Ilustrasi (Foto: Terbitan.com)
Ilustrasi (Foto: Terbitan.com)

Bantuan Sosial Tunai (BST) Kota Madiun yang ditunggu-tunggu masyarakat akhirnya cair juga. Hal ini terlihat dengan disalurkannya BST Kota Madiun secara simbolis oleh Walikota Madiun Drs. H Maidi kepada penerima bantuan dari warga masyarakat Kelurahan Manisrejo. 

Dikutip dari madiuntoday penyaluran bantuan tersebut akan dimulai pada Minggu (10/05/2020)  di masing-masing kelurahan penerima BST.

Baca Juga : Hafal Jumlah Ayam di Desa, Gubernur Khofifah Percayakan Distribusi Bansos ke Babinsa

Prosedur penerima bantuan harus menunjukkan KTP, serta menandatangani berkas bukti penerimaan dan difoto.

Sedangkan penyaluran BST tersebut rencananya akan menggunakan tiga metode. Yakni melalui kantor Kelurahan masing-masing penerima, melalui loket Pos dan secara door to door kepada penerima yang sejatinya tidak boleh diwakilkan dan dikarenakan tidak memungkinkan untuk mengambil BST tersebut.

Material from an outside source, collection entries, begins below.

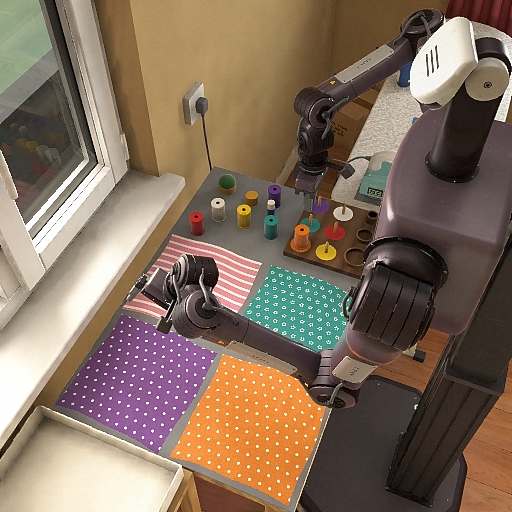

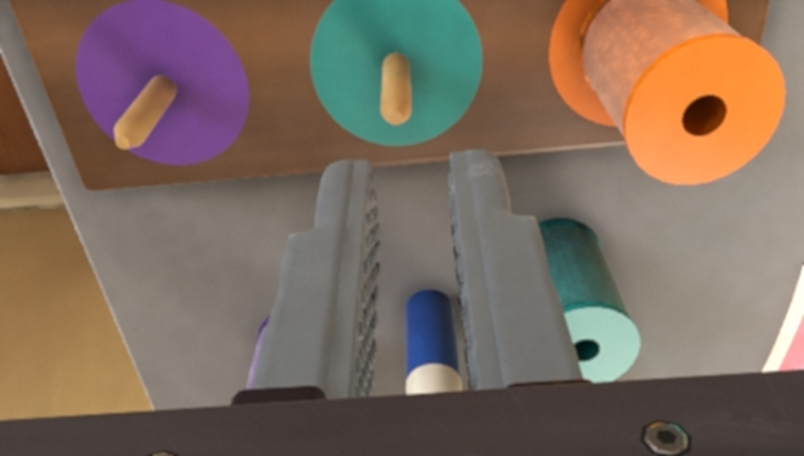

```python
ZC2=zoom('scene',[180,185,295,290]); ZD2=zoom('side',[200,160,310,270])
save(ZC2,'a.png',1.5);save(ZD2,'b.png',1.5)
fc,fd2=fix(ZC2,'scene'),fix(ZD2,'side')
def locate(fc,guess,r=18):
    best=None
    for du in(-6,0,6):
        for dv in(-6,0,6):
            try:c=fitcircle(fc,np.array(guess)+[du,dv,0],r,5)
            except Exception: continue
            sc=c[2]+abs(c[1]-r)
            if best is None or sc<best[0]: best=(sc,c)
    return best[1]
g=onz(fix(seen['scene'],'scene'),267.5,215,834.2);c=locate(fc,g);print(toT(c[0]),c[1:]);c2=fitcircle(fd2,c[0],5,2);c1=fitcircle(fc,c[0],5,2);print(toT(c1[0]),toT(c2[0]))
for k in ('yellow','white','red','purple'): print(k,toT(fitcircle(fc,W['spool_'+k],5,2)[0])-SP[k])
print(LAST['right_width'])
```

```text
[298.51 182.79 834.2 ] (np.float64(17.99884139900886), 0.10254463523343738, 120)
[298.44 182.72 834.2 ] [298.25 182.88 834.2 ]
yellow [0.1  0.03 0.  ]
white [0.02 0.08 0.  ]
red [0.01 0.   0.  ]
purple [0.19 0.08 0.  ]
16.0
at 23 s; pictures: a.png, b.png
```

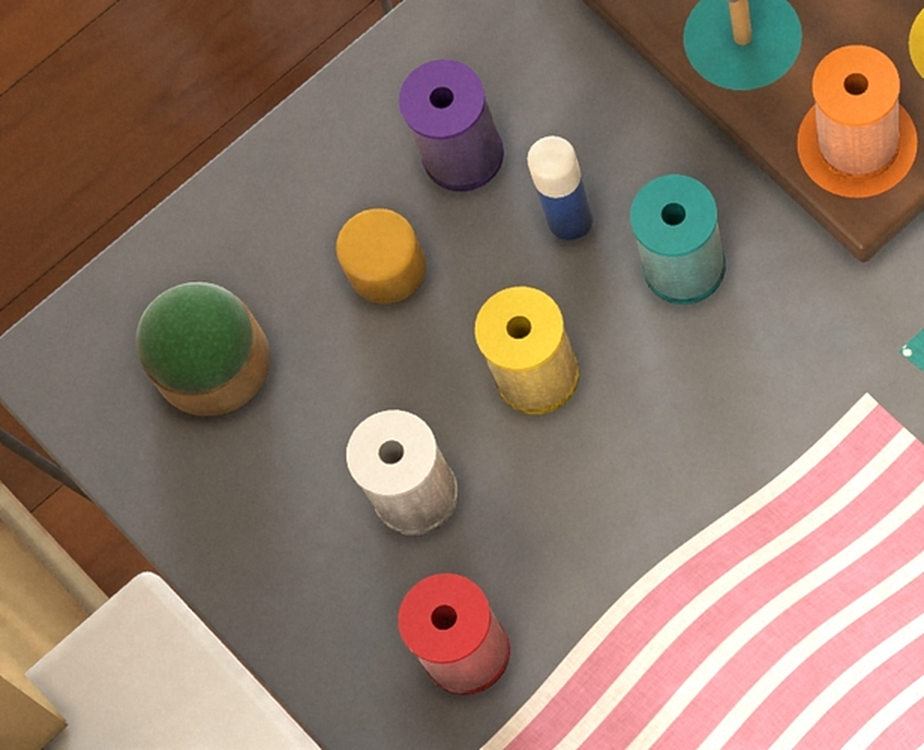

Sebagai informasi, Kota Madiun mendapat kuota penerima 10.960 dari pemerintah pusat. Sebanyak 5.473 penerima BST yang tidak memiliki rekening akan disalurkan melalui Kantor Pos yang langsung dikirim pada alamat rumah setiap penerima tersebut. 

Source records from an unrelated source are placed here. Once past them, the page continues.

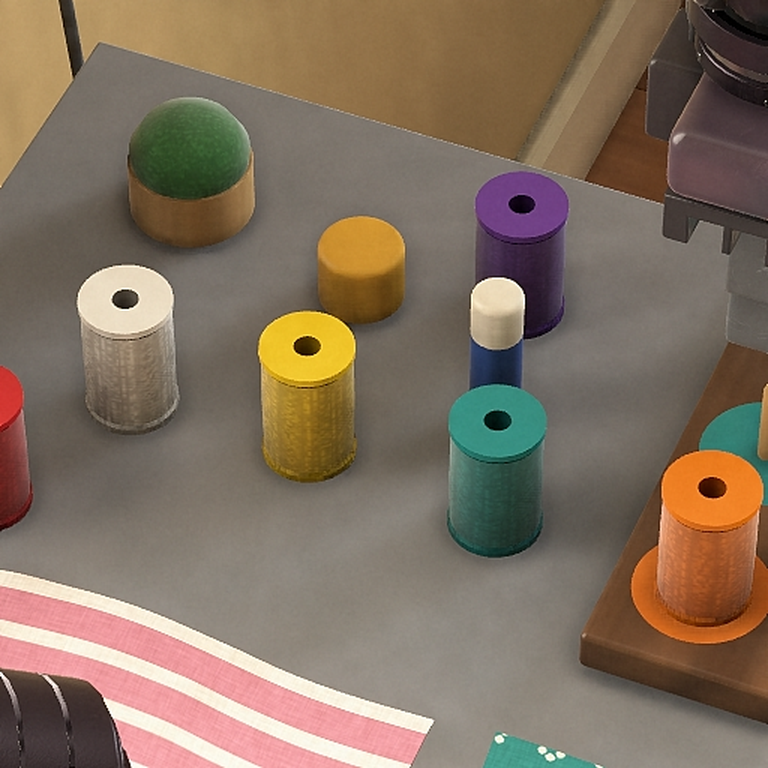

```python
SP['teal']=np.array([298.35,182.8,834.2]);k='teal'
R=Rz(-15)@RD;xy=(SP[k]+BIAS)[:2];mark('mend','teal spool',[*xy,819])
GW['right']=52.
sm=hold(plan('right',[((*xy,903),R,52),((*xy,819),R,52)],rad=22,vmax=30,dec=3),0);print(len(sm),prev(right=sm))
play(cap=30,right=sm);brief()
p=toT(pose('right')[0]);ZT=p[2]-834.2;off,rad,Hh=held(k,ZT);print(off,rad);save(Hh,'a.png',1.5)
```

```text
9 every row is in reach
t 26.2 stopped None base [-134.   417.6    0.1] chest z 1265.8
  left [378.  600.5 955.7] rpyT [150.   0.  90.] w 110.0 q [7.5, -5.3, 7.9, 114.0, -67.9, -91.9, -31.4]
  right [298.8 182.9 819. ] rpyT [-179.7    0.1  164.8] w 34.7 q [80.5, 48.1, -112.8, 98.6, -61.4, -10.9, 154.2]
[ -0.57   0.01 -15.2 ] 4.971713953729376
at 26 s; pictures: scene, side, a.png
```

Sedangkan bagi penerima yang memiliki rekening akan ditransfer melalui rekening masing-masing, namun hal tersebut masih menunggu pemberitahuan lebih lanjut mengenai mekanisme penyaluran yang dipastikan dalam waktu dekat ini.

Terpisah, Wali Kota Madiun Maidi mengimbau kepada masyarakat yang menerima bantuan sembako untuk tidak berkecil hati dengan penerima bantuan BST tersebut. Sebab prosedurnya jika sudah menerima salah satu bentuk bantuan, maka yang bersangkutan tidak bisa menerima bentuk bantuan lainnya.

Artinya semua sudah mendapat jatah porsi bantuan masing-masing utamanya selama masa pandemi ini.

Baca Juga : Serentak, 15.441 Kartu Sembako Diserahkan Kepada Warga Kota Kediri

Untuk menghindari tumpang tindih data, rencananya pemerintah akan menempelkan stiker pada setiap rumah yang menerima bantuan. Hal ini untuk mengantisipasi tidak ada data ganda sekaligus untuk mengenali jenis bantuan apa yang didapat masing-masing rumah penerima tersebut.

Pada penyaluran simbolis, beberapa waktu lalu, Maidi juga mengimbau kepada masyarakat penerima BST agar tidak membelanjakan uang tersebut untuk kepentingan yang tidak mendesak atau bukan kebutuhan pokok yang harus dipenuhi.

Ia juga meminta agar masyarakat yang merasa berhak menerima bantuan namun nyatanya belum menerima bantuan untuk memberanikan diri melapor pada kelurahan setempat.